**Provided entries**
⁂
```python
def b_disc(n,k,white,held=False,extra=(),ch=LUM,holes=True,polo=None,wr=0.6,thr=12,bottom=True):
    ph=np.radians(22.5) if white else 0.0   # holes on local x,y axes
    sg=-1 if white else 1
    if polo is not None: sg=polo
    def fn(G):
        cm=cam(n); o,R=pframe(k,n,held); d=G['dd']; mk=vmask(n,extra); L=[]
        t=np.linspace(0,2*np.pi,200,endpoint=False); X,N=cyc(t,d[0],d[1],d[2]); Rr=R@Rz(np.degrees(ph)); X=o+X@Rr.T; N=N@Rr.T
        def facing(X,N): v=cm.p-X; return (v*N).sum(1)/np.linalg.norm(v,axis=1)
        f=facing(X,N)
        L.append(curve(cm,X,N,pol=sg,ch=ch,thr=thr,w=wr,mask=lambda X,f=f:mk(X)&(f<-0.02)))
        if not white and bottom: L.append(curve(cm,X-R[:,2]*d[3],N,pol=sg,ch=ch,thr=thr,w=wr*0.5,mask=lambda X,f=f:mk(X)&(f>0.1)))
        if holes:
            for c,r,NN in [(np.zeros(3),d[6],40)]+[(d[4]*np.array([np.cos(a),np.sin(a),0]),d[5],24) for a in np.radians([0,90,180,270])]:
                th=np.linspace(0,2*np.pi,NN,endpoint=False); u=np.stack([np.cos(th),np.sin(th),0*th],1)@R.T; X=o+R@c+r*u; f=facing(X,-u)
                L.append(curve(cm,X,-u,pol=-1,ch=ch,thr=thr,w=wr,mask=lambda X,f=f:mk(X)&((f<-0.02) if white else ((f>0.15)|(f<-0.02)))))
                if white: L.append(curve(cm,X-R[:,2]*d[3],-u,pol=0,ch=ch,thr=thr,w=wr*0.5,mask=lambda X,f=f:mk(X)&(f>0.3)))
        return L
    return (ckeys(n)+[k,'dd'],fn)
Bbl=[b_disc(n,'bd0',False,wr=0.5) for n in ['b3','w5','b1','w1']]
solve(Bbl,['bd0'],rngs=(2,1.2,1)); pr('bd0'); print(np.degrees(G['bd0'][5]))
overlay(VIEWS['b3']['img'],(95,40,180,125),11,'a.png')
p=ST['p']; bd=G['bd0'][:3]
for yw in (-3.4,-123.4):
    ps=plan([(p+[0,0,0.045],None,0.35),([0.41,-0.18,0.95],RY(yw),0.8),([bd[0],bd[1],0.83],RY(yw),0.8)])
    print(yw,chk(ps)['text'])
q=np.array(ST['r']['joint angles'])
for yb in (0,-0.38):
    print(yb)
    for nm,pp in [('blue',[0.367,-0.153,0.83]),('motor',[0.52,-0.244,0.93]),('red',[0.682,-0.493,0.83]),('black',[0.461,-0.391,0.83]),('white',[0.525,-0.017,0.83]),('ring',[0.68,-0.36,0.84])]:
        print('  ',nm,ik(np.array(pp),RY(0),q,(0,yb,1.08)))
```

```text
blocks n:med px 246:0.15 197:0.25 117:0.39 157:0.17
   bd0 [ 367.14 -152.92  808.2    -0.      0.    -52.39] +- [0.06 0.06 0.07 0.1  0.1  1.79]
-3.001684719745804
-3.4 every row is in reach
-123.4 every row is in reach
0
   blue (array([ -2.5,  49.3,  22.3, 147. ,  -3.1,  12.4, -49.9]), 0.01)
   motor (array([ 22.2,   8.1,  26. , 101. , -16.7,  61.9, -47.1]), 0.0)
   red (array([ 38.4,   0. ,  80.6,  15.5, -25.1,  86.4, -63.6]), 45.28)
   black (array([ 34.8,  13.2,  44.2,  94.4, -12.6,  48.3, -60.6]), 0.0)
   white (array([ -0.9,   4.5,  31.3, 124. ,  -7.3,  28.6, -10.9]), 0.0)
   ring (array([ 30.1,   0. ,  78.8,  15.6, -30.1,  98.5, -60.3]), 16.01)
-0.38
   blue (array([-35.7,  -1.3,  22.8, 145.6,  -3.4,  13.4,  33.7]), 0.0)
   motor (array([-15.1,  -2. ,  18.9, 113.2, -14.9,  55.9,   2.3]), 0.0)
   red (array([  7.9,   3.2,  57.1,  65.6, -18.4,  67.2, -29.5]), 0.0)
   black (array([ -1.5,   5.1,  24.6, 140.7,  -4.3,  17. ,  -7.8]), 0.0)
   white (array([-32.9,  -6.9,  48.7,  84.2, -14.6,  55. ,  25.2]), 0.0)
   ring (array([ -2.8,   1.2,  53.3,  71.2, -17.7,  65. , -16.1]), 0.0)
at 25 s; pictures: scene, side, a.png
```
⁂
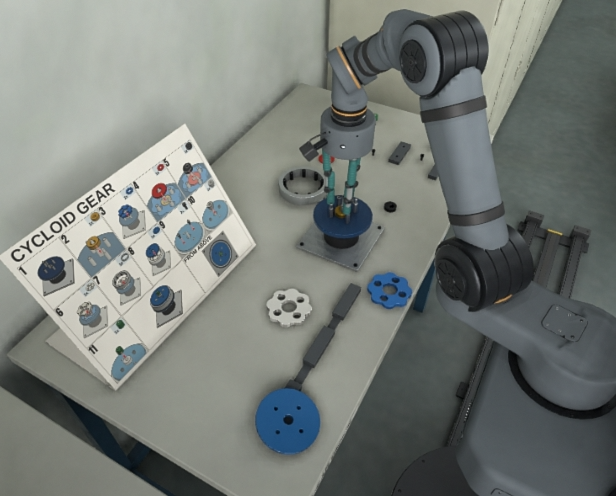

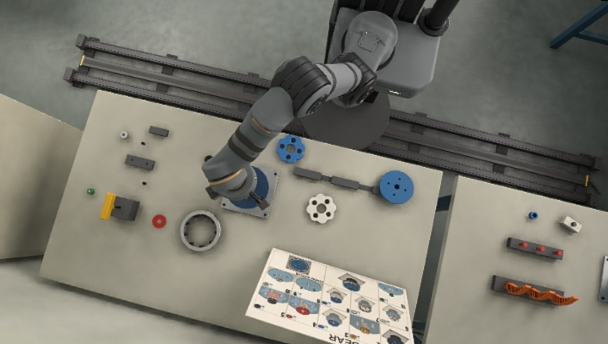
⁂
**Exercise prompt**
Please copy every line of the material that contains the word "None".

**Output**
def b_disc(n,k,white,held=False,extra=(),ch=LUM,holes=True,polo=None,wr=0.6,thr=12,bottom=True):
    if polo is not None: sg=polo
    ps=plan([(p+[0,0,0.045],None,0.35),([0.41,-0.18,0.95],RY(yw),0.8),([bd[0],bd[1],0.83],RY(yw),0.8)])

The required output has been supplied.